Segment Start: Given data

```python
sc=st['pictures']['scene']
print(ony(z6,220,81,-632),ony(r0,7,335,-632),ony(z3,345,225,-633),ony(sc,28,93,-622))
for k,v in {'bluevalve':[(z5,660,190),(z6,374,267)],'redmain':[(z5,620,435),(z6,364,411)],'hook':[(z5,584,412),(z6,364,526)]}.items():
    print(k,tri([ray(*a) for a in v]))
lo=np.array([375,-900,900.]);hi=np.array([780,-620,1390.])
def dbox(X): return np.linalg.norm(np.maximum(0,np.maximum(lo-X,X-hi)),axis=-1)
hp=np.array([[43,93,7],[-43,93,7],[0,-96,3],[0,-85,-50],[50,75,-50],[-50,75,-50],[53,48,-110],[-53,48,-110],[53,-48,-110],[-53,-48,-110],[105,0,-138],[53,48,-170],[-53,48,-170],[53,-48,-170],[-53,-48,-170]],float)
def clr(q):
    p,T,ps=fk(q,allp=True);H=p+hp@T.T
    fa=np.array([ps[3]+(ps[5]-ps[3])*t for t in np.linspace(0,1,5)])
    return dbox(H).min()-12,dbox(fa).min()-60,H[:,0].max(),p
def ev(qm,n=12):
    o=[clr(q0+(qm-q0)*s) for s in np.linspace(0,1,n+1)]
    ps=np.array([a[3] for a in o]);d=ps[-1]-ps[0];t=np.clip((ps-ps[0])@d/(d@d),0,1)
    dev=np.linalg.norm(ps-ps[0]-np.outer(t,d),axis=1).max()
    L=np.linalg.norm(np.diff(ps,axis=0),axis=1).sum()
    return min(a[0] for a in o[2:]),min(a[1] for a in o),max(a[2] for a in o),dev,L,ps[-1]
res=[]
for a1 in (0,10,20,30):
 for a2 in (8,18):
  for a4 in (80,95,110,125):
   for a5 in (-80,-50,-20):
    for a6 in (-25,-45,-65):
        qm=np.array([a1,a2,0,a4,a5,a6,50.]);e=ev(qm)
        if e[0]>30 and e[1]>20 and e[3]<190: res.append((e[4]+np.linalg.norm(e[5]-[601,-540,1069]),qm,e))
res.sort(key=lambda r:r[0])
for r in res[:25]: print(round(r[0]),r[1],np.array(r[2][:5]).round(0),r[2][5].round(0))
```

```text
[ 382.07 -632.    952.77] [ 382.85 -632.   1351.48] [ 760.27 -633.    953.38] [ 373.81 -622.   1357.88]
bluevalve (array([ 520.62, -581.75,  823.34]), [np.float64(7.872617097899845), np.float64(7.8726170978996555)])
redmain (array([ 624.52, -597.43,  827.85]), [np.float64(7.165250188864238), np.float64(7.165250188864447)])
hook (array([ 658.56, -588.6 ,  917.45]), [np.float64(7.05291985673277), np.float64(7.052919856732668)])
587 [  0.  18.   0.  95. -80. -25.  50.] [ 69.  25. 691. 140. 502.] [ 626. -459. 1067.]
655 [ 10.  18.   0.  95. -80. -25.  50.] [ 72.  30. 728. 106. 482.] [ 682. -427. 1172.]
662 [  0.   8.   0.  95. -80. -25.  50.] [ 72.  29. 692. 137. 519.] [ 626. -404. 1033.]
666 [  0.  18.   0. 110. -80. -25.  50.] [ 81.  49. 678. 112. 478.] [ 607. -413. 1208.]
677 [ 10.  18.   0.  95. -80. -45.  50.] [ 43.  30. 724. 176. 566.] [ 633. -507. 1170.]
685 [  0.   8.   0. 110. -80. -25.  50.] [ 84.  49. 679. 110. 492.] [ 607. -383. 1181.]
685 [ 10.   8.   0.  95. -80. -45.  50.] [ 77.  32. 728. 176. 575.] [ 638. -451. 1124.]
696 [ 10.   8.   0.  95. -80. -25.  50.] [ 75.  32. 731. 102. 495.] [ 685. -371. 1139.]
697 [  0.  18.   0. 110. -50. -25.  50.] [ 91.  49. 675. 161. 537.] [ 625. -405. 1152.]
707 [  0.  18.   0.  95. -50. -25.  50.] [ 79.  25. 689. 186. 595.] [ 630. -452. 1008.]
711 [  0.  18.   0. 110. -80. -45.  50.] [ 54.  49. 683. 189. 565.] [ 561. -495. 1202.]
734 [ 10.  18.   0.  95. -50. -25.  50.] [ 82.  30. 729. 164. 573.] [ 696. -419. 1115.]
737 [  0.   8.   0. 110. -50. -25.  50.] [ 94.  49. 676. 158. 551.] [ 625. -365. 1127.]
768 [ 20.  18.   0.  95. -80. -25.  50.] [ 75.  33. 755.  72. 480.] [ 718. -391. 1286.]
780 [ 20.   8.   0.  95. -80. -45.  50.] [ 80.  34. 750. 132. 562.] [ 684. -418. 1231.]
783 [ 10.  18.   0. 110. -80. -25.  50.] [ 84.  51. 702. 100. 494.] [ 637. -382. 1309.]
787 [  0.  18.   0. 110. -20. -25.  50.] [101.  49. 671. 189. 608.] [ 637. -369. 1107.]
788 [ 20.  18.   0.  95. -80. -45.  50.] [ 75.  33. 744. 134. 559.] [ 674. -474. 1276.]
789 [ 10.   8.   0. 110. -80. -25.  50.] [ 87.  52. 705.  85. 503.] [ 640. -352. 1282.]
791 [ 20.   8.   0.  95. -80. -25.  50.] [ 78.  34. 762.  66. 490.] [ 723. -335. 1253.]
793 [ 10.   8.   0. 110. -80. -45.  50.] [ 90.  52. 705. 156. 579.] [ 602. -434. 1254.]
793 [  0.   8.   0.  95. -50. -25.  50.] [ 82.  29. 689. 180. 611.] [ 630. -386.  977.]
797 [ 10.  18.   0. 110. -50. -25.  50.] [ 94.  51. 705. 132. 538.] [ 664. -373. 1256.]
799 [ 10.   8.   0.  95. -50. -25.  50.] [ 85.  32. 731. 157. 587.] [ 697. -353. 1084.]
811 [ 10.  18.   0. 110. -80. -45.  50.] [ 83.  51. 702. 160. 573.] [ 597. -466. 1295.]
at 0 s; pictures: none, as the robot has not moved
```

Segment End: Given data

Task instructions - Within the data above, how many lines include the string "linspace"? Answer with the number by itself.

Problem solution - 2